My art has become my priority and focus. This year, being my first in which I really invested in developing my art business, has been a wild ride so far. Important, and often painful lessons have been learned as I continue to juggle a busy schedule. I don't know where my art will take me, or if this path I have chosen will succeed in helping me reach other, more lofty goals. But, what I have realized is that I am simply trying to bring light and life into a dark and dying world. All around us, we are constantly bombarded with messages of death and despair. Our phones draw from countless resources to tell us our world is in chaos. Is all of what we hear true? How can we discern what truly matters? How can I stand before this community and think I am making a difference when all I do is sell art? Is that enough? Questions like these, and many others, fill my mind as I pause during my busy days. I yearn for simpler times.

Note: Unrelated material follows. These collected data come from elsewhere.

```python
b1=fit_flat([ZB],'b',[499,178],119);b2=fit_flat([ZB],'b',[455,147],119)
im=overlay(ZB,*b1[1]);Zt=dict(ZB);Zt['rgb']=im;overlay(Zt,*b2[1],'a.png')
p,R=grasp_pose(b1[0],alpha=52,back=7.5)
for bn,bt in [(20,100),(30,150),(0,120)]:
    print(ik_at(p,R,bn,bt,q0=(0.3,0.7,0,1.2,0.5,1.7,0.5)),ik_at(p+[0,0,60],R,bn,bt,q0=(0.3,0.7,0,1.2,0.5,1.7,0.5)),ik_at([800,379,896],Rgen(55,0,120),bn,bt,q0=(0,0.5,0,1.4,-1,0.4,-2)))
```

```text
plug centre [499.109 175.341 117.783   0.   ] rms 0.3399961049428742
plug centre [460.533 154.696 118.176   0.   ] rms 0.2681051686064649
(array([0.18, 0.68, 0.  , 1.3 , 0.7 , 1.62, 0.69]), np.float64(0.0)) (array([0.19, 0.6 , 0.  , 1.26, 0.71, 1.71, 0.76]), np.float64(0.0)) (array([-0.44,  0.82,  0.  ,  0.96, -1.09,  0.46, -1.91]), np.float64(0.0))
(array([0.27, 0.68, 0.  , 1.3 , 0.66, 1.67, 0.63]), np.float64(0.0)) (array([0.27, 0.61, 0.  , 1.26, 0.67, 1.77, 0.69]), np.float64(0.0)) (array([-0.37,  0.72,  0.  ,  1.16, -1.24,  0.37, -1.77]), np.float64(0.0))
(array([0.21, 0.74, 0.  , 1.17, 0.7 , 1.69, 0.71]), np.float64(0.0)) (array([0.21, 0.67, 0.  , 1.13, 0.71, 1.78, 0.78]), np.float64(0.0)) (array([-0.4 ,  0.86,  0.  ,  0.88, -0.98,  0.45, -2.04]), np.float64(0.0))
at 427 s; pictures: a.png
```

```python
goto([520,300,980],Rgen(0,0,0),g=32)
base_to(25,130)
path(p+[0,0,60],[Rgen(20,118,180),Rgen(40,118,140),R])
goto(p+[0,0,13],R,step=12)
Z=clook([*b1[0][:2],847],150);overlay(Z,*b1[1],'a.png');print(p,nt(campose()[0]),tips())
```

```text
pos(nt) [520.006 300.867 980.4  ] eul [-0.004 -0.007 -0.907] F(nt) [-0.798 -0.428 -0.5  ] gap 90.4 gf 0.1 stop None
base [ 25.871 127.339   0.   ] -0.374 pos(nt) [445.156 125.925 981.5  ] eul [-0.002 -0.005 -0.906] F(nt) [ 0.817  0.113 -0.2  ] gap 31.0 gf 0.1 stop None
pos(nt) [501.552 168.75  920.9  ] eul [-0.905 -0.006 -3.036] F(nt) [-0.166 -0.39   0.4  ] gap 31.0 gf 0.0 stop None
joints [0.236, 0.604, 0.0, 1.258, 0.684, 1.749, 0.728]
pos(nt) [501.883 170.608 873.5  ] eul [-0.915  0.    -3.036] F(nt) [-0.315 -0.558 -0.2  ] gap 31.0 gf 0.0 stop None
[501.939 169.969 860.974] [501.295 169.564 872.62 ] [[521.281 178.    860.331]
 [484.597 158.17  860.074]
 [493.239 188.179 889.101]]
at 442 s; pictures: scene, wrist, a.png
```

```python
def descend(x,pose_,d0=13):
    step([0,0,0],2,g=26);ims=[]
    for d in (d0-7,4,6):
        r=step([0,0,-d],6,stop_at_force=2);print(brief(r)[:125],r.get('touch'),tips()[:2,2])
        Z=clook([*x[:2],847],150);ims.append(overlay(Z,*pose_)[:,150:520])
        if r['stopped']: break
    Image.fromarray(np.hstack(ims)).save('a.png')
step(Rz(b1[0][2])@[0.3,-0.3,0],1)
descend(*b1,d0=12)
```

Life is hard, but life itself is beautiful. Just like a turbulent storm, there is an apparent contradiction to it all. Storms cause damage but also provide us with water. Without them, our land would dry up... I feel like a storm rages within me some days. In my attempts to establish normalcy, or define who I am, and what path I'm on, I realize I'm just winging it in this life like everyone else. Does anyone truly have their life figured out?
For now, I have a few eggs in my baskets. Wonderful opportunities with incredible people to share in the love of our world and the arts. For now, I will step forward into the dark confident that a path will be illuminated, doors will open, and dreams can and do come true as we persist and remain determined in our pursuits. For now, I realize I am happy, life is good, people are beautiful, and there is hope. Our perception of our world is entirely in our hands to alter. Reality is how we perceive it. Challenge your assumptions. Things are rarely as they seem, people too.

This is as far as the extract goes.